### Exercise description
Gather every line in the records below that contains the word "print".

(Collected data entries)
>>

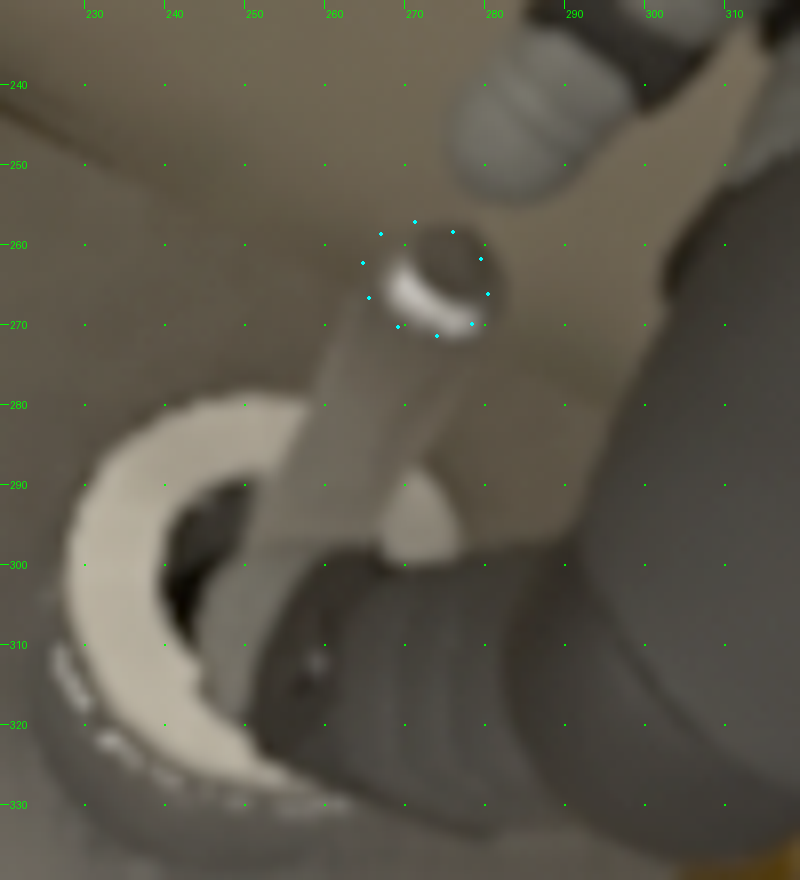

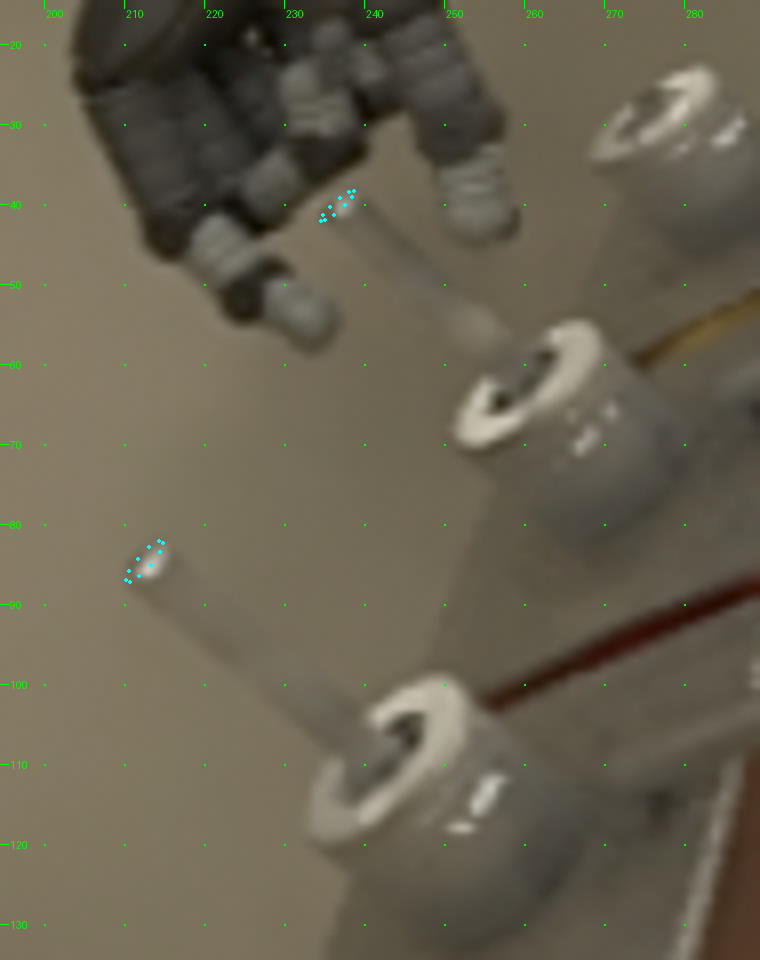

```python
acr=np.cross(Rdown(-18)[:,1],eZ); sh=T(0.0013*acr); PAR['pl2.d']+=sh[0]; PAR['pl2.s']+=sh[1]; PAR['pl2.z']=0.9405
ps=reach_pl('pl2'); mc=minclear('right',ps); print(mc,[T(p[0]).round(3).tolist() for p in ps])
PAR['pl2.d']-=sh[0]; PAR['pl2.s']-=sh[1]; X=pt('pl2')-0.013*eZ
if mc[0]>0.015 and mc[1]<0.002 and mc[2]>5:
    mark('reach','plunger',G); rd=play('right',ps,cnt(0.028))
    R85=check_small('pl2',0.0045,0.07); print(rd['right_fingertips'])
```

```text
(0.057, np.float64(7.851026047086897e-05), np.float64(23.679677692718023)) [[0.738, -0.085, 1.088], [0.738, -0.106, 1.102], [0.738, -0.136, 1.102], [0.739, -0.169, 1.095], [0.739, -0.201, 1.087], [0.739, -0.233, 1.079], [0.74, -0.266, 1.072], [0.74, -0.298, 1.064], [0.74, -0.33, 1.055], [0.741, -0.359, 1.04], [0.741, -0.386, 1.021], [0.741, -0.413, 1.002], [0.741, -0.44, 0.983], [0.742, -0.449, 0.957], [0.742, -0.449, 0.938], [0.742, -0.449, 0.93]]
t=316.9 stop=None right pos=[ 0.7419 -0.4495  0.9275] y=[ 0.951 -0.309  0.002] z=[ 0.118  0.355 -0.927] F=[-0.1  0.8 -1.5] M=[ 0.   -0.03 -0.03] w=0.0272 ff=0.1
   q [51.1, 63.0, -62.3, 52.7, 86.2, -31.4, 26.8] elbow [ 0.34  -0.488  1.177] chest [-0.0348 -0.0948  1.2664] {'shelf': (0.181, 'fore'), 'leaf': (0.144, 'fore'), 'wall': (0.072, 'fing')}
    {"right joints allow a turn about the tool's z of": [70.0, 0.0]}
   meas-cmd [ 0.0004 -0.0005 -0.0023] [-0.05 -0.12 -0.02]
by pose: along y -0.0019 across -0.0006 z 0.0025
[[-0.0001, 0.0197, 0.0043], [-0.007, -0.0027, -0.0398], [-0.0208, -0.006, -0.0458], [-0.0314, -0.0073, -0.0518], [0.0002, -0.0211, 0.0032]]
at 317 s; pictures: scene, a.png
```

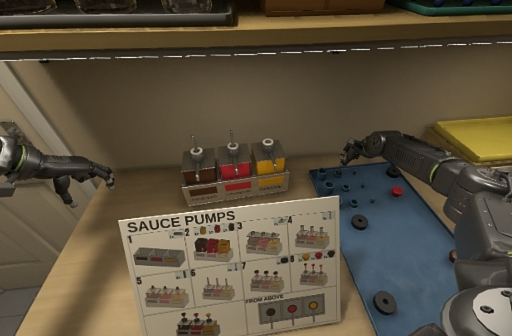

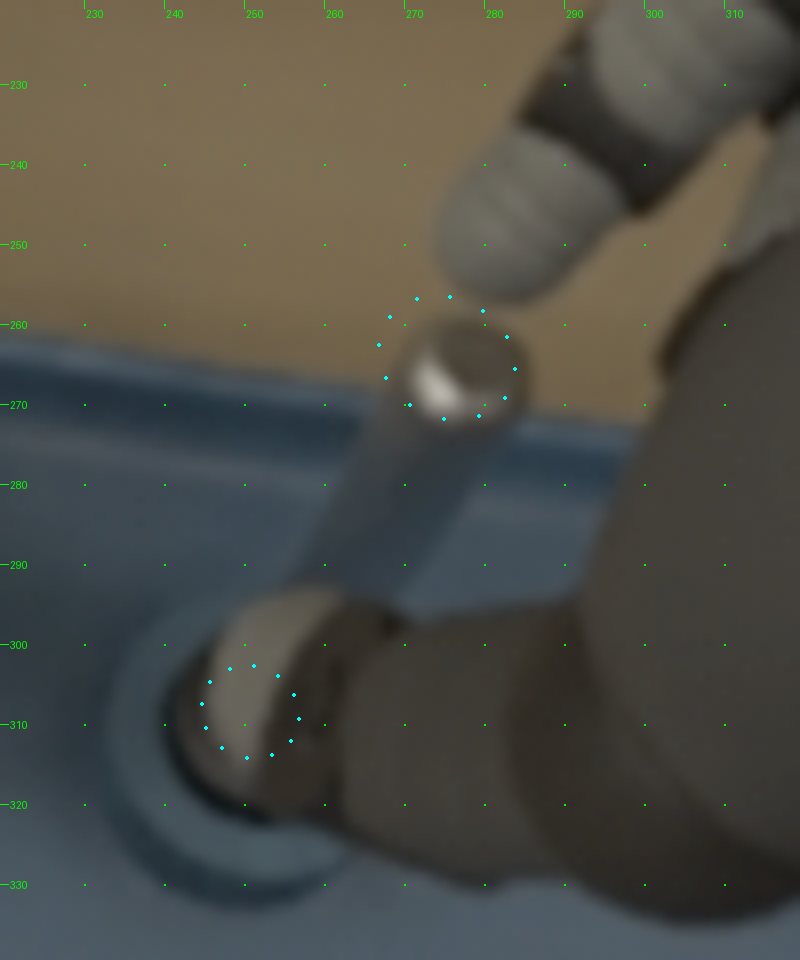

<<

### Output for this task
ps=reach_pl('pl2'); mc=minclear('right',ps); print(mc,[T(p[0]).round(3).tolist() for p in ps])
    R85=check_small('pl2',0.0045,0.07); print(rd['right_fingertips'])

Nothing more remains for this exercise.